= Rapid Climate Change-Meridional Overturning Circulation and Heatflux Array =

North Atlantic Ocean research project

The Rapid Climate Change-Meridional Overturning Circulation and Heatflux Array (RAPID or MOCHA) program is a collaborative research project between the National Oceanography Centre (Southampton, U.K.), the University of Miami's Rosenstiel School of Marine, Atmospheric, and Earth Science (RSMAS), and NOAA’s Atlantic Oceanographic and Meteorological Laboratory (AOML) that measure the meridional overturning circulation (MOC) and ocean heat transport in the North Atlantic Ocean. This array was deployed in March 2004 to continuously monitor the MOC and ocean heat transport that are primarily associated with the Thermohaline Circulation across the basin at 26°N. The RAPID-MOCHA array is planned to be continued through 2014 to provide a decade or longer continuous time series.

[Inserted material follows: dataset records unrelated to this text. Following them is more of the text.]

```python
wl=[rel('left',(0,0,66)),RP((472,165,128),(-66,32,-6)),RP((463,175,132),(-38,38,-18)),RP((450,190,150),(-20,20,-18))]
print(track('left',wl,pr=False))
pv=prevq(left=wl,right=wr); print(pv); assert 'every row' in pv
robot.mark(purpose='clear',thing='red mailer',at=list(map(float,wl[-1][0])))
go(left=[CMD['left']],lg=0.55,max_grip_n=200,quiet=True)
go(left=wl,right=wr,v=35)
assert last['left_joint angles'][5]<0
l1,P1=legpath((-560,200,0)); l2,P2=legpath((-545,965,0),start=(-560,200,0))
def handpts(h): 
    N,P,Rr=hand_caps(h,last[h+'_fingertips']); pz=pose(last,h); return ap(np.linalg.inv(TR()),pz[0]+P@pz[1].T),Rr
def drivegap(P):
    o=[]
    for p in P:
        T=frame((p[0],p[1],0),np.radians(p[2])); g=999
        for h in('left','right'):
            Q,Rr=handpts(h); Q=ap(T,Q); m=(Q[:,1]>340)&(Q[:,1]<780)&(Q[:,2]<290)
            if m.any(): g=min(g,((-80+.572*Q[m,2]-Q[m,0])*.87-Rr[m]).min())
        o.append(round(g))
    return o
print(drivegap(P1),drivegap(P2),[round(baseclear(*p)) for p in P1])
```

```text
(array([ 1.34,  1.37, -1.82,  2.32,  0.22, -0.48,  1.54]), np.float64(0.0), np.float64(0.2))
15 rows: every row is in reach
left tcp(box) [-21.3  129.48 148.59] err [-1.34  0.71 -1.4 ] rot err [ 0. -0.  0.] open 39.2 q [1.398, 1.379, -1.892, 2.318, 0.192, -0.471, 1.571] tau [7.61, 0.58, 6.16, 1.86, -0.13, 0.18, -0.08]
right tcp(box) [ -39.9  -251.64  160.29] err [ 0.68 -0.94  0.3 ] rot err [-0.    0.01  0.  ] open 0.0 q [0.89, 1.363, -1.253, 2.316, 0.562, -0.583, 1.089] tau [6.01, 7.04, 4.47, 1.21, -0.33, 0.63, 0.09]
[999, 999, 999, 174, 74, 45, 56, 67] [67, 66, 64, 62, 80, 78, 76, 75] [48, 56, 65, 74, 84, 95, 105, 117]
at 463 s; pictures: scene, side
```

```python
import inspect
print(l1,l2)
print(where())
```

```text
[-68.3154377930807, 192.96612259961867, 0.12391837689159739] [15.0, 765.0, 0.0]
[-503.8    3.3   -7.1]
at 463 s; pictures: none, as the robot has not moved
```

The continuous observations are measured by an array of instruments along 26°N. This monitoring array directly measures the transport of the Gulf Stream in the Florida Strait using an undersea cable and a moored array measures bottom pressure and water column density (including temperature and salinity) at the western and eastern boundary and on either side of the Mid-Atlantic Ridge (MAR). Absolute transports including barotropic circulation are monitored using precision bottom pressure gauges. "Dynamic height" moorings are used to estimate the spatially average geostropic velocity profile and associated transports over relatively wide mooring separations. The dynamic height moorings requires measurements on both sides of the current field only, rather both the horizontal and vertical structure of the current field to be sufficiently well resolved to estimate transports. The basin-wide MOC strength and vertical structure are estimated via Ekman transports by satellite scatterometer measurements and the geostrophic and direct current observations.

RAPID-MOCHA is funded by the National Environmental Research Council (NERC) and the National Science Foundation (NSF).

==MOC Observations==
Kanzow and colleagues (2007) demonstrated the effective of the array and reported that the sum of the transports into the North Atlantic from March 2004 to March 2005 varies with root-mean-square value of only 3.4 Sv (where 1 Sv = a flow of ocean water of 10^{6} cubic meters per second) as compared to expected measurement errors of 2.7 Sv. In another study also utilizing observations from March 2004 to March 2005, Cunningham et al. (2007) reported a year-long average MOC of 18.7 ± 5.6 Sv with a large variability ranging from 4.4 to 35.3 Sv within the course of a year.

Johns et al. (2009) concluded that the meridional heat transport was highly correlated with changes in the strength of the MOC with the circulation accounting for nearly 90% of the total heat transport and the remainder contained in a quasi-stationary gyre pattern with little net contribution by mesoscale eddies. The average annual mean meridional heat transport from 2004-2007 was reported by Johns et al. (2009) to be 1.33 ± 0.14 petawatts (PW).